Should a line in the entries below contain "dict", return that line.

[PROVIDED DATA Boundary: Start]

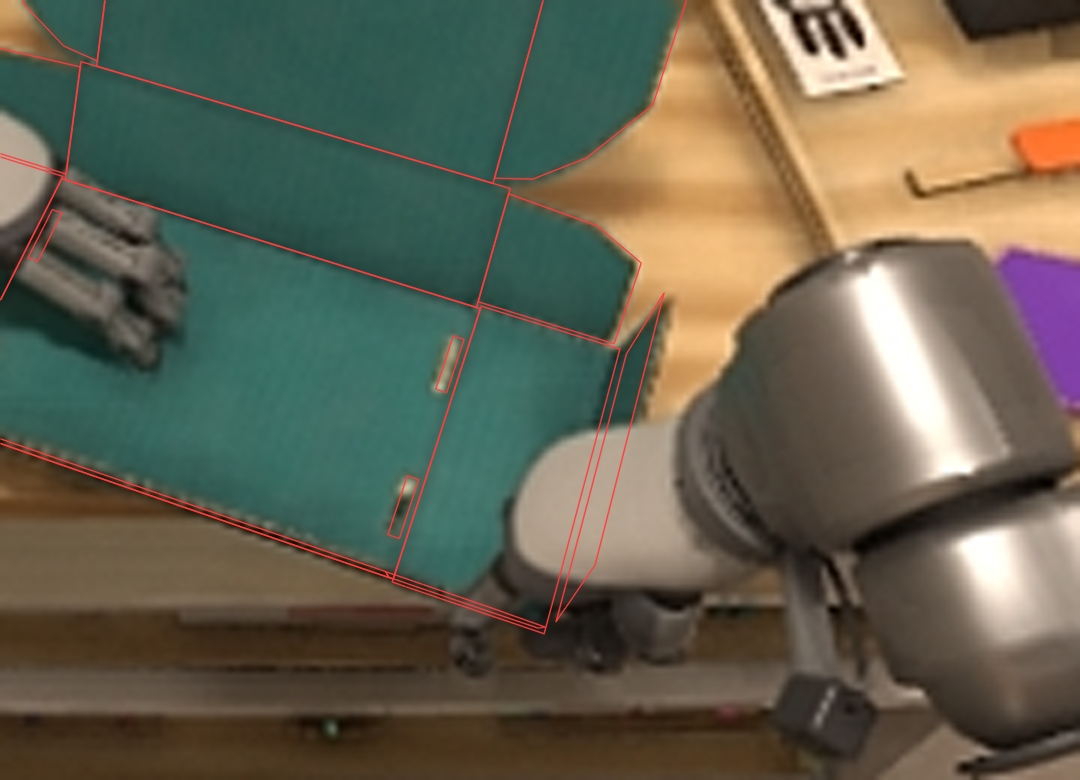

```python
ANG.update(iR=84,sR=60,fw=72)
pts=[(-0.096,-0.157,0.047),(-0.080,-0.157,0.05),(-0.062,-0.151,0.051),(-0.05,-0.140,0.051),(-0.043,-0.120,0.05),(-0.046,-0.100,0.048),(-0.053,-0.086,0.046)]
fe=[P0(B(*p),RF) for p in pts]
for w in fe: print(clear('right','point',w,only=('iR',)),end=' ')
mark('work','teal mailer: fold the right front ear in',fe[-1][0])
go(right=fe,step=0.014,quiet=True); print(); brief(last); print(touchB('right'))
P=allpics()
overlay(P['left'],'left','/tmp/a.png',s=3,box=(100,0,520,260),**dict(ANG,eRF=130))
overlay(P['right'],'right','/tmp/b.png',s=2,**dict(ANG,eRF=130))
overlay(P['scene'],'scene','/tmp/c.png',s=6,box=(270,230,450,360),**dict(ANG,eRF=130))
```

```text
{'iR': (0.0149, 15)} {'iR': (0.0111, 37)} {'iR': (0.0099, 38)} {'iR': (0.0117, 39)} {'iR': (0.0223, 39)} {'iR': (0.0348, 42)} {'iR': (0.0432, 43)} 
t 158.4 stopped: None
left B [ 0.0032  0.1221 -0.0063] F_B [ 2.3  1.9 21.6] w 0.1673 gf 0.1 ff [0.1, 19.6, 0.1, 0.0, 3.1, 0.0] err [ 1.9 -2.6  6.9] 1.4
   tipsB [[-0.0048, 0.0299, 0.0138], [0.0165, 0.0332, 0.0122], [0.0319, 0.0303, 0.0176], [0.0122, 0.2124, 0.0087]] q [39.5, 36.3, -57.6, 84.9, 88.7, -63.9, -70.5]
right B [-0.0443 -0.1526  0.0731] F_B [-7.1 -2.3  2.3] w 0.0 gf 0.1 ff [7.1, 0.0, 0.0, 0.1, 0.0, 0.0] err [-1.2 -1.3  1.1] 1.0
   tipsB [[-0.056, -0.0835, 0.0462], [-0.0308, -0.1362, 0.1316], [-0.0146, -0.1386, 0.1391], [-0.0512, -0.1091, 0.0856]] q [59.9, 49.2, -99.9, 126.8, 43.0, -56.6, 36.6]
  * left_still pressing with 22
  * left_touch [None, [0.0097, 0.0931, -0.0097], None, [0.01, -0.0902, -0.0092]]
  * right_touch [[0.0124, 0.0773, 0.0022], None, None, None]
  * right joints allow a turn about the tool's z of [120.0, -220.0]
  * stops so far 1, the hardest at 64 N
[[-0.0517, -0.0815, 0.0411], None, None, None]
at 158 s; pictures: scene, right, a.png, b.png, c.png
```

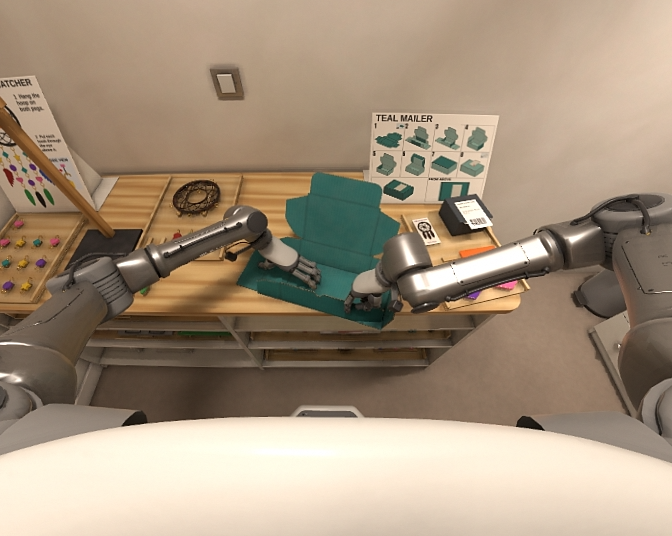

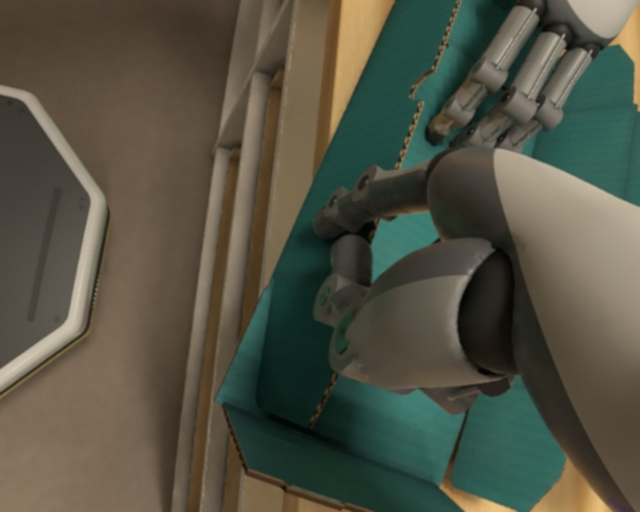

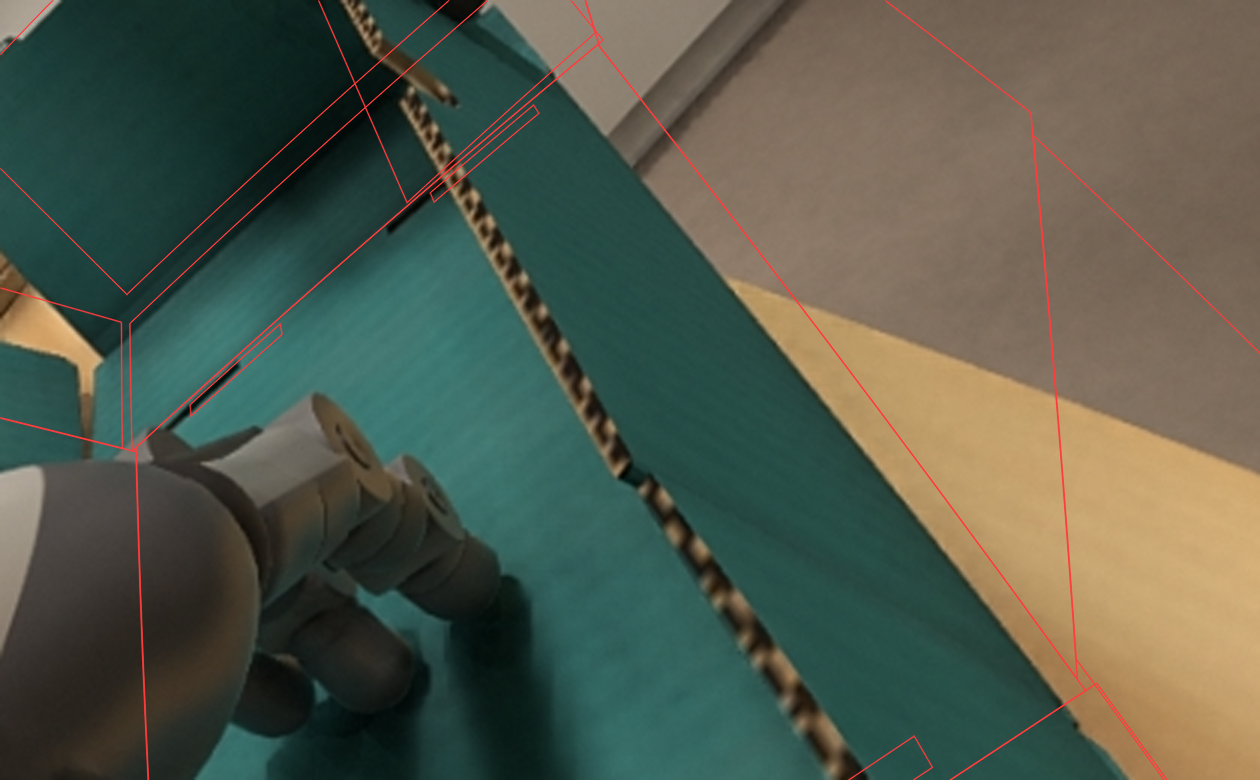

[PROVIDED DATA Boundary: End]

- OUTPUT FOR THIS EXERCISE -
overlay(P['left'],'left','/tmp/a.png',s=3,box=(100,0,520,260),**dict(ANG,eRF=130))
overlay(P['right'],'right','/tmp/b.png',s=2,**dict(ANG,eRF=130))
overlay(P['scene'],'scene','/tmp/c.png',s=6,box=(270,230,450,360),**dict(ANG,eRF=130))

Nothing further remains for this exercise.